- Movie poster
- Directed by: Mandava Gopala Krishna
- Written by: Sata Vahana (dialogues)
- Screenplay by: Mandava Gopala Krishna
- Story by: Sata Vahana
- Produced by: Mulpuri Lakshamana Swamy
- Starring: Krishna; Lakshmana Swamy; Vijayachander; Rahul; Lahari; Prasad Babu; Suthi Velu; Vizag Prasad;
- Cinematography: M. V. Raghu
- Edited by: Uma Sankara Babu
- Music by: Radha Gopi
- Production company: Jalaja Art Productions
- Release date: 9 August 2002;
- Country: India
- Language: Telugu

= Vachina Vaadu Suryudu =

Vachina Vaadu Suryudu is a 2002 Indian Telugu-language action film directed by Mandava Gopala Krishna and starring Lakshmana Swamy, Vijayachander, Rahul, Lahari, Prasad Babu, Suthi Velu and Vizag Prasad while Krishna and Suresh make guest appearances. The film was released to mixed reviews.

== Production ==
The film's theme showcases human values, and was shot in six villages in Medak district. Some scenes featuring Rahul and Lahari were shot at a temple in Lakshmapur.

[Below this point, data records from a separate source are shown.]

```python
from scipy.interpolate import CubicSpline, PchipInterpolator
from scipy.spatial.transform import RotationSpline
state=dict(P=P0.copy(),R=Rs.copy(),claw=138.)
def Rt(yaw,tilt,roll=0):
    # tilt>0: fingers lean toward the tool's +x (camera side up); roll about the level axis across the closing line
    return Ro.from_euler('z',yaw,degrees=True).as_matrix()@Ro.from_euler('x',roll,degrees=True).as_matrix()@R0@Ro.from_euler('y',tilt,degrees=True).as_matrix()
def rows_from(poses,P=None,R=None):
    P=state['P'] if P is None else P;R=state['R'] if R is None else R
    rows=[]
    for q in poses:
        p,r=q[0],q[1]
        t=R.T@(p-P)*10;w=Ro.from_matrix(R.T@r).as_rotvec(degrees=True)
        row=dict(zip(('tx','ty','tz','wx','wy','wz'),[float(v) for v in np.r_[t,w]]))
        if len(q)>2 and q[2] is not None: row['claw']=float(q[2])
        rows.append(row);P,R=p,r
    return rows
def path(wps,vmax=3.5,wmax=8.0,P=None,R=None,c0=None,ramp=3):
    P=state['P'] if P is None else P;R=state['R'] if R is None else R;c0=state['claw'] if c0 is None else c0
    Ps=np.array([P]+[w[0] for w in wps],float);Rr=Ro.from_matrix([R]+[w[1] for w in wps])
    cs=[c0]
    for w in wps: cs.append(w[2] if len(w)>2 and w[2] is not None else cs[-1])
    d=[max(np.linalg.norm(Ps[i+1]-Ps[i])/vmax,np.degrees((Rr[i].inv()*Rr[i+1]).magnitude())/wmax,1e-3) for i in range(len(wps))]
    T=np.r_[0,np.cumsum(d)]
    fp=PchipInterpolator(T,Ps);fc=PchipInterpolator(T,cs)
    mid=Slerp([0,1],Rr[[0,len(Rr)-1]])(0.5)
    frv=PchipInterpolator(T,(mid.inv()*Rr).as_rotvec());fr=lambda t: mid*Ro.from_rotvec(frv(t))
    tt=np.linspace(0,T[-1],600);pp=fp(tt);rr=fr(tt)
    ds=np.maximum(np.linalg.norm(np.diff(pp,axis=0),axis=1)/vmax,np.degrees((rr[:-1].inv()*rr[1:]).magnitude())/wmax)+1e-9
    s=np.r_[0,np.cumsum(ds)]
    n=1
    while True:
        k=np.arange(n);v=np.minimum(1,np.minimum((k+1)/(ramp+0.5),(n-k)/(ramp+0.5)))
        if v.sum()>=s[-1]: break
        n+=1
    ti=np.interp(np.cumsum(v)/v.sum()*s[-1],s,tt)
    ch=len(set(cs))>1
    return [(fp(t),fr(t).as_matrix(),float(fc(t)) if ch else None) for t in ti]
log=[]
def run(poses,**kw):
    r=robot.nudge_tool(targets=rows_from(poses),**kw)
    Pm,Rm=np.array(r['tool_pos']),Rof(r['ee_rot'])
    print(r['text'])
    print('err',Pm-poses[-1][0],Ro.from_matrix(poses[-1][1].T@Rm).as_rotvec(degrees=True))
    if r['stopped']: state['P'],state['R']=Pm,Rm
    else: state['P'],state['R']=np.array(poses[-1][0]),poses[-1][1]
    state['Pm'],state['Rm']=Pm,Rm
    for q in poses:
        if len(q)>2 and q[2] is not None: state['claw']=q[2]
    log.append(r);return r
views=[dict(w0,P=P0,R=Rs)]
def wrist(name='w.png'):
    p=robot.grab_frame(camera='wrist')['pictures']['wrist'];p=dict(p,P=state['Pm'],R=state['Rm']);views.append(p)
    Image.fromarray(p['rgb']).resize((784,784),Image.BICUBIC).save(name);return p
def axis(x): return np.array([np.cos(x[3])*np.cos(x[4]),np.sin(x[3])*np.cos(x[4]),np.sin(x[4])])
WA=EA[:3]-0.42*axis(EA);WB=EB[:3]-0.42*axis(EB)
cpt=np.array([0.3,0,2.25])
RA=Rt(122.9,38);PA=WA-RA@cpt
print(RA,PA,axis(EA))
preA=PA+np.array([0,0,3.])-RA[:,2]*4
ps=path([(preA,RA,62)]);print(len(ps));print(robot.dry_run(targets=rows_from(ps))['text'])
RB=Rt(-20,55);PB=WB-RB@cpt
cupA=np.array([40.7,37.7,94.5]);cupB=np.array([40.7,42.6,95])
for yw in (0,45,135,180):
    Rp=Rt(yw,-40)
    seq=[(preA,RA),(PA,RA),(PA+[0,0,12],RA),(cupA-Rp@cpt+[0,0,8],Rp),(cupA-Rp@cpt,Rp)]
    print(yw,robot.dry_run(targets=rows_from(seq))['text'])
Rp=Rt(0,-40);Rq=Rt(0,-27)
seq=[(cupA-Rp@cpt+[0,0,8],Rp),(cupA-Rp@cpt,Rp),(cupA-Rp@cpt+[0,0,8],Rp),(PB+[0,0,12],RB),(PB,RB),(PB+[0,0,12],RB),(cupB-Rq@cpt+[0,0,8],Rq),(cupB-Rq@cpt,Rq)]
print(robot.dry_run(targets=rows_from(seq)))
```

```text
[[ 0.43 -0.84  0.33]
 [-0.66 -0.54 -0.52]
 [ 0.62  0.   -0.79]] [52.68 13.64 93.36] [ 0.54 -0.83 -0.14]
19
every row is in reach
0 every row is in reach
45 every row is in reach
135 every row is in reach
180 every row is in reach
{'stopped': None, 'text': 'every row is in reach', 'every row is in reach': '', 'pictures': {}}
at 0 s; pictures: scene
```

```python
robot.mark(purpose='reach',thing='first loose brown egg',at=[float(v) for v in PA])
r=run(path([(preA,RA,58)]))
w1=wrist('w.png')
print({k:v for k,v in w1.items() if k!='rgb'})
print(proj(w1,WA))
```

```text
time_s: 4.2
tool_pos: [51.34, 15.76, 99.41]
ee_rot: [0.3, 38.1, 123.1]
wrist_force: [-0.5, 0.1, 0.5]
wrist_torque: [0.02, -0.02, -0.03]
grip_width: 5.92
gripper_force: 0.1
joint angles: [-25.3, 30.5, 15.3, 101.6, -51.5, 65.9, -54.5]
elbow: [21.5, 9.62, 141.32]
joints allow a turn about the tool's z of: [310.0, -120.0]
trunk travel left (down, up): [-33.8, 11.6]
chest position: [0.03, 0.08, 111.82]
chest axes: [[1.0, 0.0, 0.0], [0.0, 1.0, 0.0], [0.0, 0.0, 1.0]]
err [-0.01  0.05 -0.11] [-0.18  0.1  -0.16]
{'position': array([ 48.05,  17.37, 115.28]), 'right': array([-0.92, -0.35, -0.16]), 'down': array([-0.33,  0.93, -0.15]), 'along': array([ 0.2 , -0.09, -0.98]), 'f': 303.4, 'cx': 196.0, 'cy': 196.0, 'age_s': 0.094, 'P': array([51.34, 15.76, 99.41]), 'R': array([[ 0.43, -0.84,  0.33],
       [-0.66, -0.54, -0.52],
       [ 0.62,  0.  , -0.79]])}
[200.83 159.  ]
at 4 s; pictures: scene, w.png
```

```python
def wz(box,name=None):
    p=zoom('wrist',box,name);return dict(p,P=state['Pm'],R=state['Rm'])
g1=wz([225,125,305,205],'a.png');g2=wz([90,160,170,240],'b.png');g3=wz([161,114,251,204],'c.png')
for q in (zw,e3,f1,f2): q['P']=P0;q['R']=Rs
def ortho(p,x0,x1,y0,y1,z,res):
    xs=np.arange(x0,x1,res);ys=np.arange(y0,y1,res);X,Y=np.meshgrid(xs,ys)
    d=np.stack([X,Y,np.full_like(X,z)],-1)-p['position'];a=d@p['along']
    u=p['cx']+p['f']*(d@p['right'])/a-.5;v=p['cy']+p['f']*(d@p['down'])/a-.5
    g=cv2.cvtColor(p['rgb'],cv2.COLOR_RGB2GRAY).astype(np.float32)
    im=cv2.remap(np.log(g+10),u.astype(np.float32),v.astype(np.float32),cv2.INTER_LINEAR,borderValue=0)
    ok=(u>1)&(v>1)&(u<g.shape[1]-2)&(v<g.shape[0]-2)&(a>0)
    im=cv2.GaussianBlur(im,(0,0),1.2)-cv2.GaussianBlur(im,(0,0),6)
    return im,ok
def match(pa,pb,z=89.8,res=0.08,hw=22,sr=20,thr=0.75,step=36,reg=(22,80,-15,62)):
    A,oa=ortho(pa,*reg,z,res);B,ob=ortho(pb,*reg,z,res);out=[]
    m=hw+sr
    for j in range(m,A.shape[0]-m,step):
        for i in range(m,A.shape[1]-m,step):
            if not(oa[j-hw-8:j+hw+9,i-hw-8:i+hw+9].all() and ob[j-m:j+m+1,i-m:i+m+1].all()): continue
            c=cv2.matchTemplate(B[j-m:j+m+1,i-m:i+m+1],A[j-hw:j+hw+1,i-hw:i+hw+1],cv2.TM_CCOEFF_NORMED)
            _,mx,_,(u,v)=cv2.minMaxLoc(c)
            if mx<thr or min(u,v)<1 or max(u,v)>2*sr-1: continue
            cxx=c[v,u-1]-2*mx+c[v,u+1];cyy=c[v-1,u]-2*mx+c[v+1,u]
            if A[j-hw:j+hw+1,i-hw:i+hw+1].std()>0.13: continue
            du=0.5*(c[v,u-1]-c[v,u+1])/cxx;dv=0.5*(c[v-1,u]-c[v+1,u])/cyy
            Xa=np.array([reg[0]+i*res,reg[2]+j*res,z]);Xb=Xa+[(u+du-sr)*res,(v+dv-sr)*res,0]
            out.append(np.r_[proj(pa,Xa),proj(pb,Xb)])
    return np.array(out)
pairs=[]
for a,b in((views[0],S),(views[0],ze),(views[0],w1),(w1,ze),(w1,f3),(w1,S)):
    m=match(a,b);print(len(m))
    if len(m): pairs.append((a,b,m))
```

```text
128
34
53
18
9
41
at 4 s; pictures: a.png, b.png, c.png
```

== Release and reception ==
The film was released on 9 August 2002 coinciding with Quit India Movement. Gudipoodi Srihari of The Hindu wrote that "Lakshmana Swamy, the man behind this show, appears to have the leanings of a committed filmmaker". A critic from Full Hyderabad wrote that "The movie has so-so social communiqué, but otherwise collapses under its own stupefying lack of common sense". The film was one of several films from 2002 that were eligible for Nandi Awards in 2003.